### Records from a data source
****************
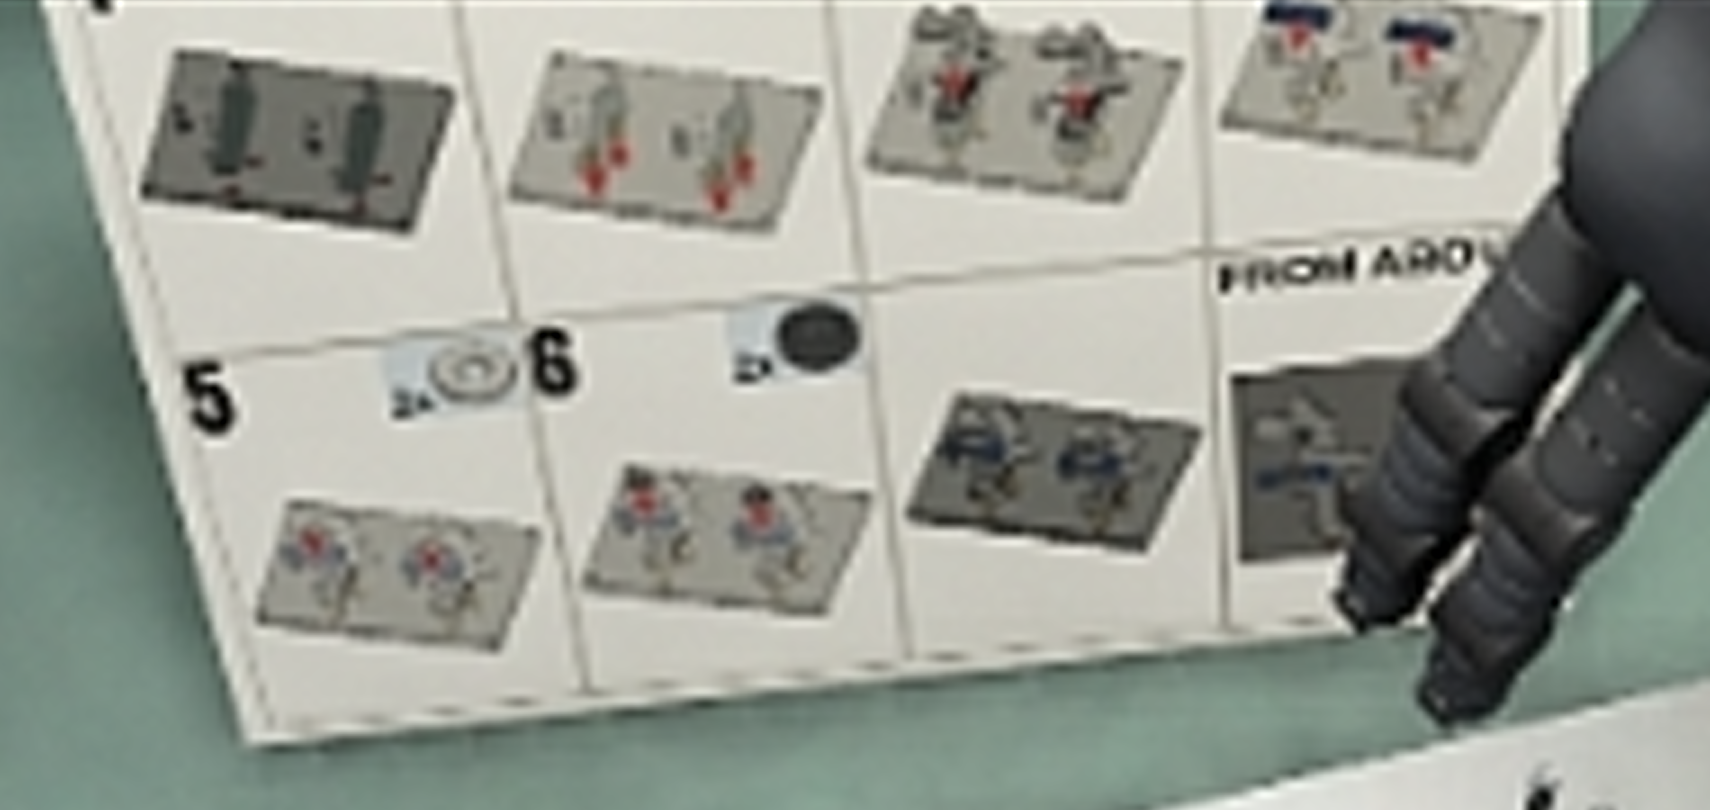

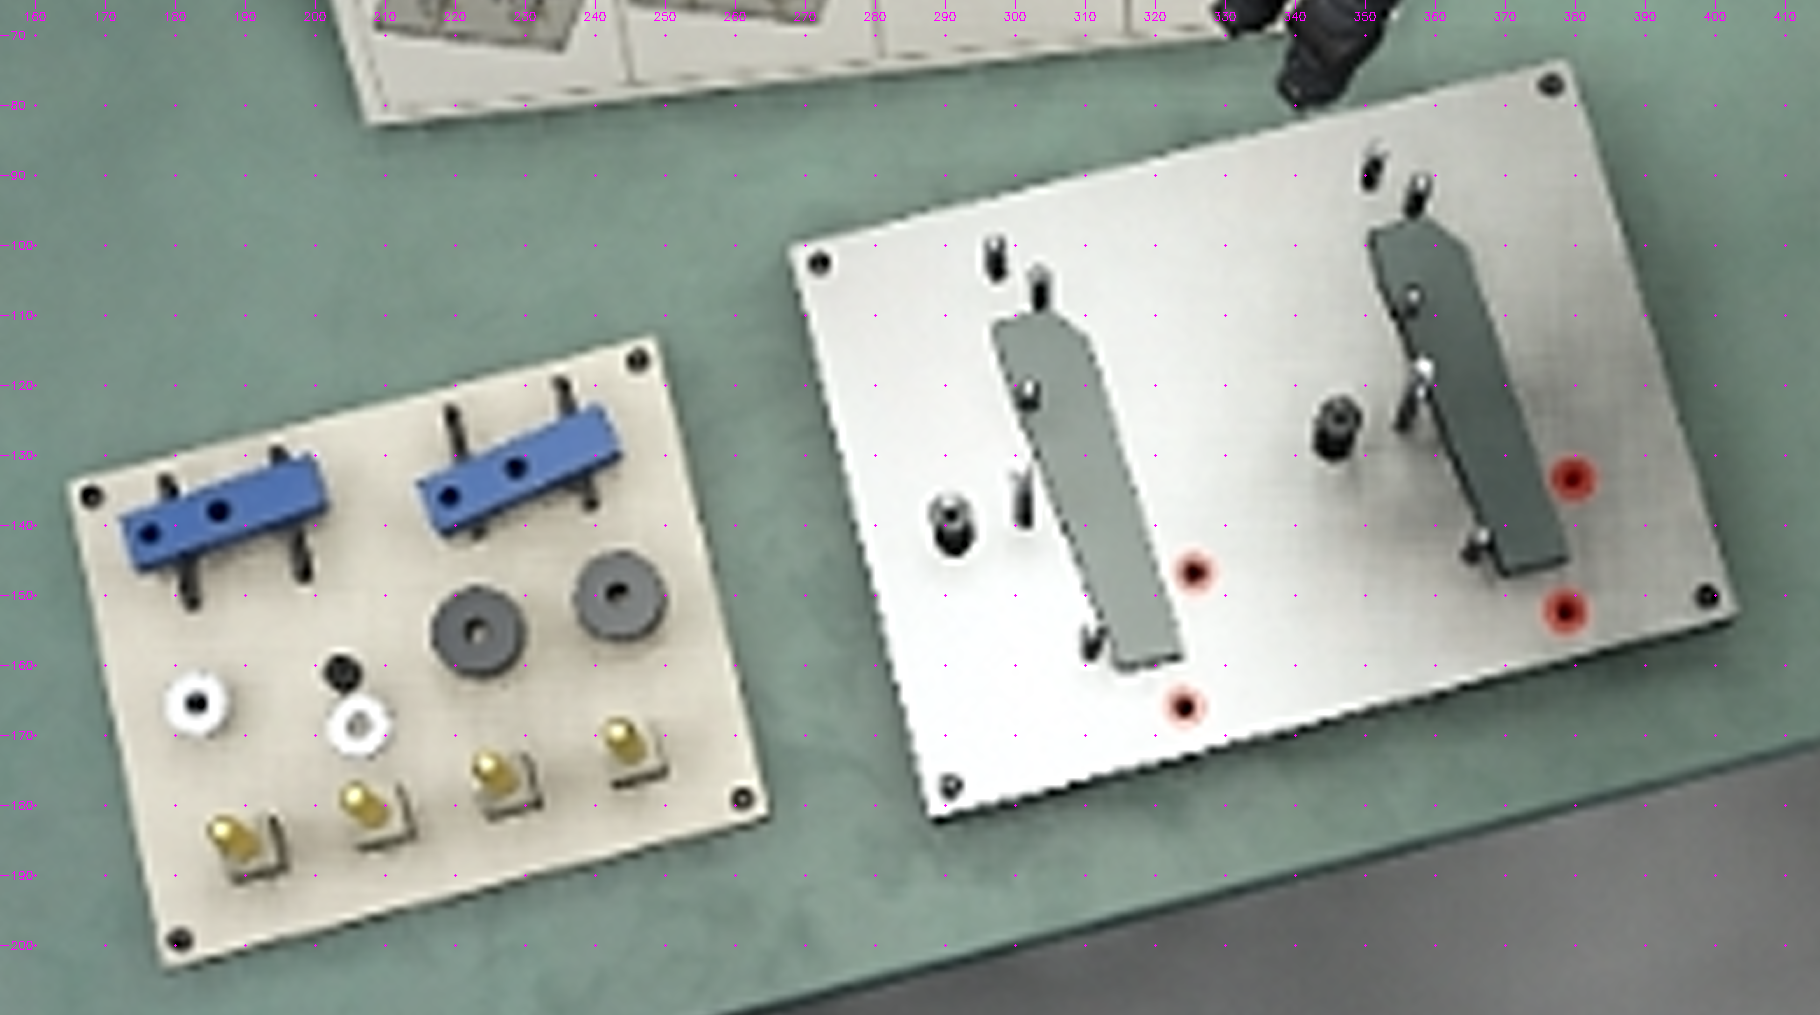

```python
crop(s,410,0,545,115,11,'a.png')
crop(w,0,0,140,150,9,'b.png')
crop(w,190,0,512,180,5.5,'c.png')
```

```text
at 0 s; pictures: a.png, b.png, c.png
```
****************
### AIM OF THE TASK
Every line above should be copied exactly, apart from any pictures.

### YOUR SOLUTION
```python
crop(s,410,0,545,115,11,'a.png')
crop(w,0,0,140,150,9,'b.png')
crop(w,190,0,512,180,5.5,'c.png')
```

```text
at 0 s; pictures: a.png, b.png, c.png
```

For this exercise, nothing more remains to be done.